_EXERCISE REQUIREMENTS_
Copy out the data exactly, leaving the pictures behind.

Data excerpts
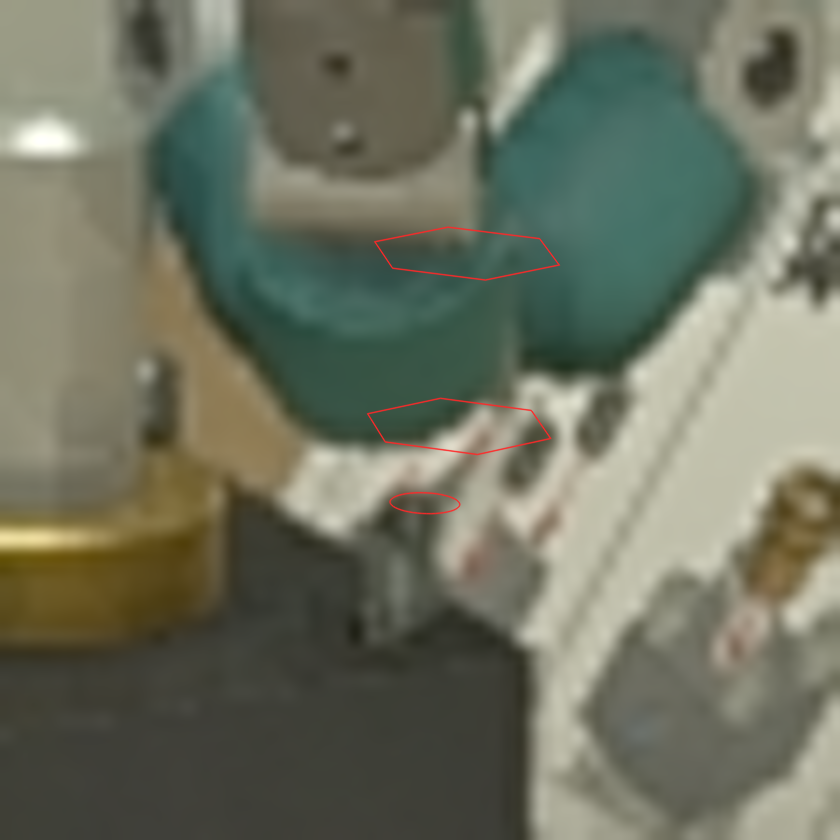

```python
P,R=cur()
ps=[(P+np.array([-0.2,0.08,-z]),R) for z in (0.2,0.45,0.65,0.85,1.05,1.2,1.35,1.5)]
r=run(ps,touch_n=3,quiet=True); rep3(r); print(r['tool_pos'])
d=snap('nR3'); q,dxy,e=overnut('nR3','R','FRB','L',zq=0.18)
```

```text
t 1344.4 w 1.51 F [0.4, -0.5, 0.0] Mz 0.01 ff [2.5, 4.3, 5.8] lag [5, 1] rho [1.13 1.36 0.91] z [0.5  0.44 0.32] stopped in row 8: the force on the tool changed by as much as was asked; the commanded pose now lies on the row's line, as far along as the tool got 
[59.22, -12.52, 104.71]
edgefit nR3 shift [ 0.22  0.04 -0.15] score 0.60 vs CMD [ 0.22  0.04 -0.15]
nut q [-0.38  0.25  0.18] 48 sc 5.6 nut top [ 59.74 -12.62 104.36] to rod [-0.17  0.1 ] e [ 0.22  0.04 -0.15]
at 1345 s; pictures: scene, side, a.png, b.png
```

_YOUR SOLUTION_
```python
P,R=cur()
ps=[(P+np.array([-0.2,0.08,-z]),R) for z in (0.2,0.45,0.65,0.85,1.05,1.2,1.35,1.5)]
r=run(ps,touch_n=3,quiet=True); rep3(r); print(r['tool_pos'])
d=snap('nR3'); q,dxy,e=overnut('nR3','R','FRB','L',zq=0.18)
```

```text
t 1344.4 w 1.51 F [0.4, -0.5, 0.0] Mz 0.01 ff [2.5, 4.3, 5.8] lag [5, 1] rho [1.13 1.36 0.91] z [0.5  0.44 0.32] stopped in row 8: the force on the tool changed by as much as was asked; the commanded pose now lies on the row's line, as far along as the tool got 
[59.22, -12.52, 104.71]
edgefit nR3 shift [ 0.22  0.04 -0.15] score 0.60 vs CMD [ 0.22  0.04 -0.15]
nut q [-0.38  0.25  0.18] 48 sc 5.6 nut top [ 59.74 -12.62 104.36] to rod [-0.17  0.1 ] e [ 0.22  0.04 -0.15]
at 1345 s; pictures: scene, side, a.png, b.png
```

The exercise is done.